X-ray Spectroimaging Techniques

Material degradation and functionality often exhibit strong spatial heterogeneity. However, conventional X-ray measurements generally provide information integrated along the X-ray beam path, making it difficult to determine where reactions occur inside a material.

XAFS-CT imaging combines X-ray Absorption Fine Structure (XAFS) spectroscopy with X-ray computed tomography (CT) to visualize elemental distributions and chemical-state distributions in three dimensions. Our research group has played a leading role in developing this methodology. By combining XAFS spectral analysis with tomographic reconstruction techniques, we can visualize the three-dimensional distributions of chemical states and elements inside complex materials under operating conditions. This technique enables direct observation of hidden reaction pathways and degradation processes occurring within functional materials.

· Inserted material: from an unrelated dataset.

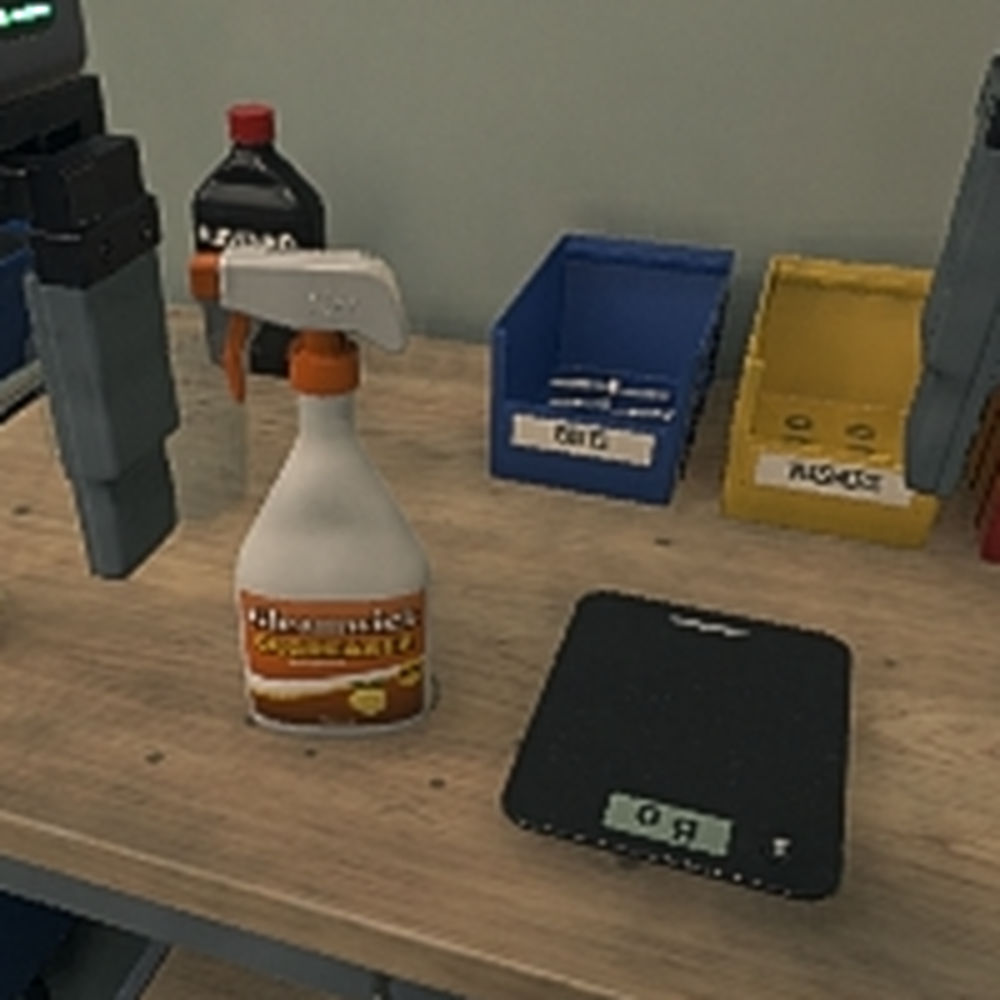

Many important elements in functional materials are present only in trace amounts, making conventional transmission measurements difficult. To address this challenge, we develop high-sensitivity scanning fluorescence XAFS imaging techniques. In this approach, highly focused X-ray beams generated using focusing mirror optics are scanned across the sample surface. Fluorescence X-rays emitted from each position are detected and converted into spatially resolved chemical-state maps.

By repeating measurements across an X-ray absorption edge, two-dimensional XAFS spectroimaging datasets can be acquired and transformed into elemental and chemical-state distributions. Although data acquisition may require several hours or even days, the technique provides exceptional sensitivity and spatial resolution for investigating trace-element behavior.

Many material functions arise from dynamic processes such as adsorption, diffusion, chemical reactions, and degradation. To understand these phenomena, spatial information alone is insufficient. Time evolution must also be captured.

Our laboratory develops time-resolved spectroimaging techniques by selecting characteristic X-ray energies that are particularly sensitive to specific chemical-state changes identified from XAFS spectra. Continuous imaging at these selected energies enables visualization of dynamic chemical processes with high temporal resolution. This approach allows us to simultaneously track the spatial distribution and temporal evolution of chemical-state changes, providing unique insights into reaction mechanisms occurring inside functional materials.

In collaboration with RIKEN and Osaka University, we are developing high-magnification imaging XAFS techniques using Advanced Kirkpatrick–Baez (AKB) mirrors at SPring-8. Unlike conventional diffractive X-ray optics, AKB mirrors utilize total external reflection. Consequently, image position and magnification remain unchanged during energy scans across a wide range of X-ray energies used for XAFS measurements. This unique property eliminates the need for continuous refocusing during XAFS spectroimaging and enables rapid, high-precision spectroscopic imaging with a constant field of view and magnification.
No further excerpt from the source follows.